Mike Trout’s Other Slump

Several unusual things happened in Sunday afternoon’s game in Arlington between the Rangers and Angels. Firstly, Huston Street blew a save, his first as an Angel. Second, Mike Trout got a hit, his first in 18 at bats as he suffers through the second prolonged slump of his otherwise Troutishly MVP-calibre season. Thirdly, Trout was caught stealing for the first time in 2014.

Given Trout’s recent inexperience in reaching base safely, one might understand his urgency to make something happen for the first time in a week. Which also explains why Rangers starter Nick Tepesch had an eye on the Angels’ centerfielder, promptly picking him off first base.

Though it wasn’t a straight steal of second base, it counts as just his 13th stolen base attempt and first unsuccessful try – that’s ten fewer than noted speedster and fellow New Jersey native Todd Frazier. A number difficult to believe for a player who gets on base 40% of the time and also successfully swiped 82 bases over the two previous seasons.

The lack of stolen bases highlights a soft spot in Trout’s game this year – he hasn’t been a particularly valuable base runner. One of the fastest players (and hardest runners) in the league, Trout’s work with his feet rates as a single run above average this season, a far cry from the two Wins he added on the base paths between 2012 and 2013. In each of those years, Trout added five runs by advancing extra bases when the ball was in play while the weighted stolen base metric values and reflects his efficient theft accordingly. This season, his UBR is essentially zero.

Given his speed, reputation, and the sheer volume of his opportunities (only four players reached base safely more than Trout this season), this result is somewhat shocking. Why is Trout suddenly less effective on the bases? Or, is Trout actually less effective on the bases, or is this just expected and normal variance?

As far as the stolen bases go, there are countless theories. Both Albert Pujols, who slots behind Trout in the Angels’ order most nights, and manager Mike Scioscia swear up and down it has nothing to do with the lumbering power hitter. One theory suggests he forced pitchers throughout the league to improve their times to the plate to keep him in check. Additionally, Trout’s been on the front end of 18 different Pujols GIDP. At the very least, it puts a significant damper on his chances to get out and run.

Explaining away a lack of stolen base urgency/opportunity is one thing, trying to understand a lack of aggressiveness when moving around on the bases on batted balls is another. Searching for answers is difficult as only the runner himself knows what kind of read he got on the ball and when or where he might have hesitated. Just as pitchers can take steps to slow his progress, outside forces beyond just his own speed can slow Trout’s progress towards the plate.

Baseball Reference tracks extra bases taken and it has Trout grabbing an extra 90 feet 56% of the time this year, down from 59% in 2013 and 65% in 2012. He’s already made five outs on the bases, the same total as 2013 but in fewer games and times on base. He scored from second base on a single 60% of the time this year, down from 75% in 2013 and 69% in 2012.

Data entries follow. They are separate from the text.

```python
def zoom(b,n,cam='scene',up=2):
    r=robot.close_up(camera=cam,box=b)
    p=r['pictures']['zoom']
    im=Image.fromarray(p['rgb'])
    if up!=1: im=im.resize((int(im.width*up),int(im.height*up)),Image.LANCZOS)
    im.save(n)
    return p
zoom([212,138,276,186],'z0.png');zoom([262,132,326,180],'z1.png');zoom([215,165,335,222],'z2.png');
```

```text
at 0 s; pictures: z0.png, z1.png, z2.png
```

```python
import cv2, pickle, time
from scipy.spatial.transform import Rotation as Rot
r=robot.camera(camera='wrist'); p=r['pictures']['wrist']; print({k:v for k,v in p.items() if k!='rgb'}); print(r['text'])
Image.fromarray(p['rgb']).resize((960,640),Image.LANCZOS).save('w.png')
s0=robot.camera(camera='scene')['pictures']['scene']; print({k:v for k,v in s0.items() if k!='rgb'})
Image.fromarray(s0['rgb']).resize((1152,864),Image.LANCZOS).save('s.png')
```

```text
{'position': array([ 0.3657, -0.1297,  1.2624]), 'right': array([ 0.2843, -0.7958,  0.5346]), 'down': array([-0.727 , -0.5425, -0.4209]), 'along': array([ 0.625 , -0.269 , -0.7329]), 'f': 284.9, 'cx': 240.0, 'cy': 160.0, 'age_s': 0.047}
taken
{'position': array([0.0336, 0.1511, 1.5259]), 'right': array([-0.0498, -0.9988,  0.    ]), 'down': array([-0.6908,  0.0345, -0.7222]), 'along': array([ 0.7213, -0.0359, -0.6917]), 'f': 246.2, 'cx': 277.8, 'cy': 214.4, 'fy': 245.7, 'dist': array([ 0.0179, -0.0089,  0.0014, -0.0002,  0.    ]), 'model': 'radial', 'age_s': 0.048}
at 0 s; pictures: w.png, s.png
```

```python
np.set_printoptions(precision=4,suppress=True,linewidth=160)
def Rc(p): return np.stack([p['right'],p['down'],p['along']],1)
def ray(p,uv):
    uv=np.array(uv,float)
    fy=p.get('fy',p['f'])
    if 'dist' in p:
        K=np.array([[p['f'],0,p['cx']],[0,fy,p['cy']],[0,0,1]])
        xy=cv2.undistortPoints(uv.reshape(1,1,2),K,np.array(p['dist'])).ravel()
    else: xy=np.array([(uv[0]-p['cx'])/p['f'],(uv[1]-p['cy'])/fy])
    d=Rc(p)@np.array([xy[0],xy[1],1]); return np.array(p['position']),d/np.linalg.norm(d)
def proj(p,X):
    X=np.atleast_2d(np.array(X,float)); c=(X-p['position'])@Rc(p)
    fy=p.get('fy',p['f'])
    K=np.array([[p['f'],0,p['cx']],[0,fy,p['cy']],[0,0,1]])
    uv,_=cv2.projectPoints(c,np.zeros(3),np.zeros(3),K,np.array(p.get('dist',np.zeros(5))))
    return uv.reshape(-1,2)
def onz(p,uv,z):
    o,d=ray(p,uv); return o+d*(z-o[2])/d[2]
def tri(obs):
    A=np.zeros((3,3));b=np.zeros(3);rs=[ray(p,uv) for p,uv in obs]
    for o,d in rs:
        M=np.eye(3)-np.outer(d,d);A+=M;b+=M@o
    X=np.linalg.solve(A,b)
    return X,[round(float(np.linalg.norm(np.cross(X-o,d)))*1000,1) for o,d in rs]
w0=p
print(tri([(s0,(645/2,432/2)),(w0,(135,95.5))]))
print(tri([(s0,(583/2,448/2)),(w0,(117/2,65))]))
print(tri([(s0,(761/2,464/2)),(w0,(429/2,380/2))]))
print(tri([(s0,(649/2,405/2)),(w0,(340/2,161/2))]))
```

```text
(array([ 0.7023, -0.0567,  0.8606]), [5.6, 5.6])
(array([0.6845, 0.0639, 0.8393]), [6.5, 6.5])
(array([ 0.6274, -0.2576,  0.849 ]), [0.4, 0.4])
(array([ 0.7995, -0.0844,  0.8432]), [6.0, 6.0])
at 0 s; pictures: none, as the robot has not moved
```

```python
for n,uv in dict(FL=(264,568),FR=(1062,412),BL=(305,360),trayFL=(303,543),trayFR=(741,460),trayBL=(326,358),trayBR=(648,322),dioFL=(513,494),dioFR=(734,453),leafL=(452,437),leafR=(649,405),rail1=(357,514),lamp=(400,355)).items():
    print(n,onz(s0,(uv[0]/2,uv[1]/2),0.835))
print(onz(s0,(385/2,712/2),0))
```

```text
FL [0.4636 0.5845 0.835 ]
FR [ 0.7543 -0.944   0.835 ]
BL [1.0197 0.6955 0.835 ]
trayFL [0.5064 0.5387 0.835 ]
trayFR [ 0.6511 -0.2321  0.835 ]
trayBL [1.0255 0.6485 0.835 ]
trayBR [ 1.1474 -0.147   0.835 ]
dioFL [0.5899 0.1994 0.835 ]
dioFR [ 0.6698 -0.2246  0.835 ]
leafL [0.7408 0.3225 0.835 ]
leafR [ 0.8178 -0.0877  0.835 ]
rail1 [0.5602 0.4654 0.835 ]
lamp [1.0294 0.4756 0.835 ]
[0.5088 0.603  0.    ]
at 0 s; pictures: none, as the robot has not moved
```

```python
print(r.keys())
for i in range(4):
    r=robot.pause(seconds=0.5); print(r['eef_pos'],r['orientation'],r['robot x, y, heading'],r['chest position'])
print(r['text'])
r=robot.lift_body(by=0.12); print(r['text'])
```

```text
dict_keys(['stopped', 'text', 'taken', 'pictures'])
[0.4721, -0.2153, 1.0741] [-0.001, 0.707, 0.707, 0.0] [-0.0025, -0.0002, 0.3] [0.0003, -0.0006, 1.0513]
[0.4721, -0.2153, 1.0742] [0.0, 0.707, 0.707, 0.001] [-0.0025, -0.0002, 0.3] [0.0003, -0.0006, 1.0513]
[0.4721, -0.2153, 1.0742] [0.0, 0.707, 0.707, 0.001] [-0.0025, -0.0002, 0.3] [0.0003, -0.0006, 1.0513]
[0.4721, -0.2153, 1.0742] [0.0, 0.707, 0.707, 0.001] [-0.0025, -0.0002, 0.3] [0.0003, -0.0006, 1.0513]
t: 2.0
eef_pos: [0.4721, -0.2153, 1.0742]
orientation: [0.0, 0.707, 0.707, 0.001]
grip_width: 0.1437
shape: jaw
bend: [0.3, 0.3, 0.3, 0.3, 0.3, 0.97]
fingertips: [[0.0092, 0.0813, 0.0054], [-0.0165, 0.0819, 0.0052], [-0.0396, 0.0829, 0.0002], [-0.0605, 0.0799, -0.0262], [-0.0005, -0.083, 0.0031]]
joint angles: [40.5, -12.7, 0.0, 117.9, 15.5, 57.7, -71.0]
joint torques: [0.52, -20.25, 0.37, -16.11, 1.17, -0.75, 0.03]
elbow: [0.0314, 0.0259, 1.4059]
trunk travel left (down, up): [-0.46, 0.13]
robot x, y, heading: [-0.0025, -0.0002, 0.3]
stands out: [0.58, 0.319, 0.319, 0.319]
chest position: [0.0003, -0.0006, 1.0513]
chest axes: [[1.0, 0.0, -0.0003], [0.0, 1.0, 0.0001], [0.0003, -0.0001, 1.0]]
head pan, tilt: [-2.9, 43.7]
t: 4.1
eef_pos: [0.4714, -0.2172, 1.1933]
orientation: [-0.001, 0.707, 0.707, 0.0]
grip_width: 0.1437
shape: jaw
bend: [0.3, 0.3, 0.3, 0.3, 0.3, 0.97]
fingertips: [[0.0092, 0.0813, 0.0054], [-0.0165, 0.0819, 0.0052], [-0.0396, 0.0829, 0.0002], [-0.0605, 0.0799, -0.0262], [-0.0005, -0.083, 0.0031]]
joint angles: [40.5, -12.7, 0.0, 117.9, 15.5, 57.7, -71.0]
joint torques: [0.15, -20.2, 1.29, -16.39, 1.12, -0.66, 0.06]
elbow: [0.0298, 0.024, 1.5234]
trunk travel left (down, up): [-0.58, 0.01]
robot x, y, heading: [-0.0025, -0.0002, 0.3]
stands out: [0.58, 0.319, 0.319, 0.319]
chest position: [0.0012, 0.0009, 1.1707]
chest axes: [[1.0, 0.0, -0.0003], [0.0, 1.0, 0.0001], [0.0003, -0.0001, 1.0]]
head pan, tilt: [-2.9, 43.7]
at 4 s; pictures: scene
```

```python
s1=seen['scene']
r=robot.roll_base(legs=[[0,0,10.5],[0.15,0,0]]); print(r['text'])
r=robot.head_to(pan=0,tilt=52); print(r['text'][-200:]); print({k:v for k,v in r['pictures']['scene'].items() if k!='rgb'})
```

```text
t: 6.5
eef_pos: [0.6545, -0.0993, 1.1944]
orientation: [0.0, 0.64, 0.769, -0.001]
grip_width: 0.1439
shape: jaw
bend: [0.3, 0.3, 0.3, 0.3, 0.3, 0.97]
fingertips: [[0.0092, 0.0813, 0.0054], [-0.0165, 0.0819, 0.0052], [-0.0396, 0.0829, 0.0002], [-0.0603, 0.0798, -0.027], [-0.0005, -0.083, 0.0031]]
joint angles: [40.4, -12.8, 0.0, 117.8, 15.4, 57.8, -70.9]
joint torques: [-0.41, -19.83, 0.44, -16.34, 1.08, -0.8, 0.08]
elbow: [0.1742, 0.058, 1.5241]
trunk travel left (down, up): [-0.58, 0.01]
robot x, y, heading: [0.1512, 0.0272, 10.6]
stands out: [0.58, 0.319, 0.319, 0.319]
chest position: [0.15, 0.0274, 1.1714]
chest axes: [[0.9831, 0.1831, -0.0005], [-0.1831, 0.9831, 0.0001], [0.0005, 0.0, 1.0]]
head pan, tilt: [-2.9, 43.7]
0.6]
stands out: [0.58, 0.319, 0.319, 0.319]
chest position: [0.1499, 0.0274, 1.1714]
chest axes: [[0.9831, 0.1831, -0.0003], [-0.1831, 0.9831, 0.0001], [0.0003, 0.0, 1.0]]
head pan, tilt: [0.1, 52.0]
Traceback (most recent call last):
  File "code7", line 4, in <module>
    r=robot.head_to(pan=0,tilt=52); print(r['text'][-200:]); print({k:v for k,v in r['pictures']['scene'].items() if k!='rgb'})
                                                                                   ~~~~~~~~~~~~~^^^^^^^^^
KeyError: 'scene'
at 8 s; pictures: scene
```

The most telling number might be his rate of scoring from first on doubles. League average in this situation sits at 41% in 2014, yet Trout has scored just twice in six tries. In his rookie campaign, Trout scored from first on doubles an amazing seven times out of eleven chances. All six opportunities came with Pujols supplying the extra base power, but they are not all created equally.

Via the magic of MLB.tv and Baseball Savant, looking back at these individual plays is simple enough. On July 29th, Pujols hit a ground rule double, keeping Trout at third against his will. A hometown scorer’s double on August 7th clouds our view, as Pujols lined the ball to left field and Dodgers’ left fielder Scott Van Slyke dropped it and threw to third base, allowing Albert to move up to second. It could easily go down as a single and error on Van Slyke, allowing Trout off the hook.

Against Cleveland in April, Pujols hit a high double off the wall with one out that might have been caught, forcing Trout to bide his time between first and second before motoring into third.

troutwatch

Credit Michael Bourn for planting the seed of doubt in the mind of the base runner or admonish Trout for failing to read Pujols’ liner as a sure hit, it’s up to you. The fourth instance of Trout failing to score on a double came Sunday afternoon against the Rangers.

The strangest part of yesterday’s first-to-third on a double was Trout took off running on the pitch. We know Trout picks his spots to run. Late in a one-run ballgame against a weaker opponent, Trout saw an opportunity to grab his team an extra bag so he took off on an 0-1 pitch from recently inserted-reliever Shawn Tolleson.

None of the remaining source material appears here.